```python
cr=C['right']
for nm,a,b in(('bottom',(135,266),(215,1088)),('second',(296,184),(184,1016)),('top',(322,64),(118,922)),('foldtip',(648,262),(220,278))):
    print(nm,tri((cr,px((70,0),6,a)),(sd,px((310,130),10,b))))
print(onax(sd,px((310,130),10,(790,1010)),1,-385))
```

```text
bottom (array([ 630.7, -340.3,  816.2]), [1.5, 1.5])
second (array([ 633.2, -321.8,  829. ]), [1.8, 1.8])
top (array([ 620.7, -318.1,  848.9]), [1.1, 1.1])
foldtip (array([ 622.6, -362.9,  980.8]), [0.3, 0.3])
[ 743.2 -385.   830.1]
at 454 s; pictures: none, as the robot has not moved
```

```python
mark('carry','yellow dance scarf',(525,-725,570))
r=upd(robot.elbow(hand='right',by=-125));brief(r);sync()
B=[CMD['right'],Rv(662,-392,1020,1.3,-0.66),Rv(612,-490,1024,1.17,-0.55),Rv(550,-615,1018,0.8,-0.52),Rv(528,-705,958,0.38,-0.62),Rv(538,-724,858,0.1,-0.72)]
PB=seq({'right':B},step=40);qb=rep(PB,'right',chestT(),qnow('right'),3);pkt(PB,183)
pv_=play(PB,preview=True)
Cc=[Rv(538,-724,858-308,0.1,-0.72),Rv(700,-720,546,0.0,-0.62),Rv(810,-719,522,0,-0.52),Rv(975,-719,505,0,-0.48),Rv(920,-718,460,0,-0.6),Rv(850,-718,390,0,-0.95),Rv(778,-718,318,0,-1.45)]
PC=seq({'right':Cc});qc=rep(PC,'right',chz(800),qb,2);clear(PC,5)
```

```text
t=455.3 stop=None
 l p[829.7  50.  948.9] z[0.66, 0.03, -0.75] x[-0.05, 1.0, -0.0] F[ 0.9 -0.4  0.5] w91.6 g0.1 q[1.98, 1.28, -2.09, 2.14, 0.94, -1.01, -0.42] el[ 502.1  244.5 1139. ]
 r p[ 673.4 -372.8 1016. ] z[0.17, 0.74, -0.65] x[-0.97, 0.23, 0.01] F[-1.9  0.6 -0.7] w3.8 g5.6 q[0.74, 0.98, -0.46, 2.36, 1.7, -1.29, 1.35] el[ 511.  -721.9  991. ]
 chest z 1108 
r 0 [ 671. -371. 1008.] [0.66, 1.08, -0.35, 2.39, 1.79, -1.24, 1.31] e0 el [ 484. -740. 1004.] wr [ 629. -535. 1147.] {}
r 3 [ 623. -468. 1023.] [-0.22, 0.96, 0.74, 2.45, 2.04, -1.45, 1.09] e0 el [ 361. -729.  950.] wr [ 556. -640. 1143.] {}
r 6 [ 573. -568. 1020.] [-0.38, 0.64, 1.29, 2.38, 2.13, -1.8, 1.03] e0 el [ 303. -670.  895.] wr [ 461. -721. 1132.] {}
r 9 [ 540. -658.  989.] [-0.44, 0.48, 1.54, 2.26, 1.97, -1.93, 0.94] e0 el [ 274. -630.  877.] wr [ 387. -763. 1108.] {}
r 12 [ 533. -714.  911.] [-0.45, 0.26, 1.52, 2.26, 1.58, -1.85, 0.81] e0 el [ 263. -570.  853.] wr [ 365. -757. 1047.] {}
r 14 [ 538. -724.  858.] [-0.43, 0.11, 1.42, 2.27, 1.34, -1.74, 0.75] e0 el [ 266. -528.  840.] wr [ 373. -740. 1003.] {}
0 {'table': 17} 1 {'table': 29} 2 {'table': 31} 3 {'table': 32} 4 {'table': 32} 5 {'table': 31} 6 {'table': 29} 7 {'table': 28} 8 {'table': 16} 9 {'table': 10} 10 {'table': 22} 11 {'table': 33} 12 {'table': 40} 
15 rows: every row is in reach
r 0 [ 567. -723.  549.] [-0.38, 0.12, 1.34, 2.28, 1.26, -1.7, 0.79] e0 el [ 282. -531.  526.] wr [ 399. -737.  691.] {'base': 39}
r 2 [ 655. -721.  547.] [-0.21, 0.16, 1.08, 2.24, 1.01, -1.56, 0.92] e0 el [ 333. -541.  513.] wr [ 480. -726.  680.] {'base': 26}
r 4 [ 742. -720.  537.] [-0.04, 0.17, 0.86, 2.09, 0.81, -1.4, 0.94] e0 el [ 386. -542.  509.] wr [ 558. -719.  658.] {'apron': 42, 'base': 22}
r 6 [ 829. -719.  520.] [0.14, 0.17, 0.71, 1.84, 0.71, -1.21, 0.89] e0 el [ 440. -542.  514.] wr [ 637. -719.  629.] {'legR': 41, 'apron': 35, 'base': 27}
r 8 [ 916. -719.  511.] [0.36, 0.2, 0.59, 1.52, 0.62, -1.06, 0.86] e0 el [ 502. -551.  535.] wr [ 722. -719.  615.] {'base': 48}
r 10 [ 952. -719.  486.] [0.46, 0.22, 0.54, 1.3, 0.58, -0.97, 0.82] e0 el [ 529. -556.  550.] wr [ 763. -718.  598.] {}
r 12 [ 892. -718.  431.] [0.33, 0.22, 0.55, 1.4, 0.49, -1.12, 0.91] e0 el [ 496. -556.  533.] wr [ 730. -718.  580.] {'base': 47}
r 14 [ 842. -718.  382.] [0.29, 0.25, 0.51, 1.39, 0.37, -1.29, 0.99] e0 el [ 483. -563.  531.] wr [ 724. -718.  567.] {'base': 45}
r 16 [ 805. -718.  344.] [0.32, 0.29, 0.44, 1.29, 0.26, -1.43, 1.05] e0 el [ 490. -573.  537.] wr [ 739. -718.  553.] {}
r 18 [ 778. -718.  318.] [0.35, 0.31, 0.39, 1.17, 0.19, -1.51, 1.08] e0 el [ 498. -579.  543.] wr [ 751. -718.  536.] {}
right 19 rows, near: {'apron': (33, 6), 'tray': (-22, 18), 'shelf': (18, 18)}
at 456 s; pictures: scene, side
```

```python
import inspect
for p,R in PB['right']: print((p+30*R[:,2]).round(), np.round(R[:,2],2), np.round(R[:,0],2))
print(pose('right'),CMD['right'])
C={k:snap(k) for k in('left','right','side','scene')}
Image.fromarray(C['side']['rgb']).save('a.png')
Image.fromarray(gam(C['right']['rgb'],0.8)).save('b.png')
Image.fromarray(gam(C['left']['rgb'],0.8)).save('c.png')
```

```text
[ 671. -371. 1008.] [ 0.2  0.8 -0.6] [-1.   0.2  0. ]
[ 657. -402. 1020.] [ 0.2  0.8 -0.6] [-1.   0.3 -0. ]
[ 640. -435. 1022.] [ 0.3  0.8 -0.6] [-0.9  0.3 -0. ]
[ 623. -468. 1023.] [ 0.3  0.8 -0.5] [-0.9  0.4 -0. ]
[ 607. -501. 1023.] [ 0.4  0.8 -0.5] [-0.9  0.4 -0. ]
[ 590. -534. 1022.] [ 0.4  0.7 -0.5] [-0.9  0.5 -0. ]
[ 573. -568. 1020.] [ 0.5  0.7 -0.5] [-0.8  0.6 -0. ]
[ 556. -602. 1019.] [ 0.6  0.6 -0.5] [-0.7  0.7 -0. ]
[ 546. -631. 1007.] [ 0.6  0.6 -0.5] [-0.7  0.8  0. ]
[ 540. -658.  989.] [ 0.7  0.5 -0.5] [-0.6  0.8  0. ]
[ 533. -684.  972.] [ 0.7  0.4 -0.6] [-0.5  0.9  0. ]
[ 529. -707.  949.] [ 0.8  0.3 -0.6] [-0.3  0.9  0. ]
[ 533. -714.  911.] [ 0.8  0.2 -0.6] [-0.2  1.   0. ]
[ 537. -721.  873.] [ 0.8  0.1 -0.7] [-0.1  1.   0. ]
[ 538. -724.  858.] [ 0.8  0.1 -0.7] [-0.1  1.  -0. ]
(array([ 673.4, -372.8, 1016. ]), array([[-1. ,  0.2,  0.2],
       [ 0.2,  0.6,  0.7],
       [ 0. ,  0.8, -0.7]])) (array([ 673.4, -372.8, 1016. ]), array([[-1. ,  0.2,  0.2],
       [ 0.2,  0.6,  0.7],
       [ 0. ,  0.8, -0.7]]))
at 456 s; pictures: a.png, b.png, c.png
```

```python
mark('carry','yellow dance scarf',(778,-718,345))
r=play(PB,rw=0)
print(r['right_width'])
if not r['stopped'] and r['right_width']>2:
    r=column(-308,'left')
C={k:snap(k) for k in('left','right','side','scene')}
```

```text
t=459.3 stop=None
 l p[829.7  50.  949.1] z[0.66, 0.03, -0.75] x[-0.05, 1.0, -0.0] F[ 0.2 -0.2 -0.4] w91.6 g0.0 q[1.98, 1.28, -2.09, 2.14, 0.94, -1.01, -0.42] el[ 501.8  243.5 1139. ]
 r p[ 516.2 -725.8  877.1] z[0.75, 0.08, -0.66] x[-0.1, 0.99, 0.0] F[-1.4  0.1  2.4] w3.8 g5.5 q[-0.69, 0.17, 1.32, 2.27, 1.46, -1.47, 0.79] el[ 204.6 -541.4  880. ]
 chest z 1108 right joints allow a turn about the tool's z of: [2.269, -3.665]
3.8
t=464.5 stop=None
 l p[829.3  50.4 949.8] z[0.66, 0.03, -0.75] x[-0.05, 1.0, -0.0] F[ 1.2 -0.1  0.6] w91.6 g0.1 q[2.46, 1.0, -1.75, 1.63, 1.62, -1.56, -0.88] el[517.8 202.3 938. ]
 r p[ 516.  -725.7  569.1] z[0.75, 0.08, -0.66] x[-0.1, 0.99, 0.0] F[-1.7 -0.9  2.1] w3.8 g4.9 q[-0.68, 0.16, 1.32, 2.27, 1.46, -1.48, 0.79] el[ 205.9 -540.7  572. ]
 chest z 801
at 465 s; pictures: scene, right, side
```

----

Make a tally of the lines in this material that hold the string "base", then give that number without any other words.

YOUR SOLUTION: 7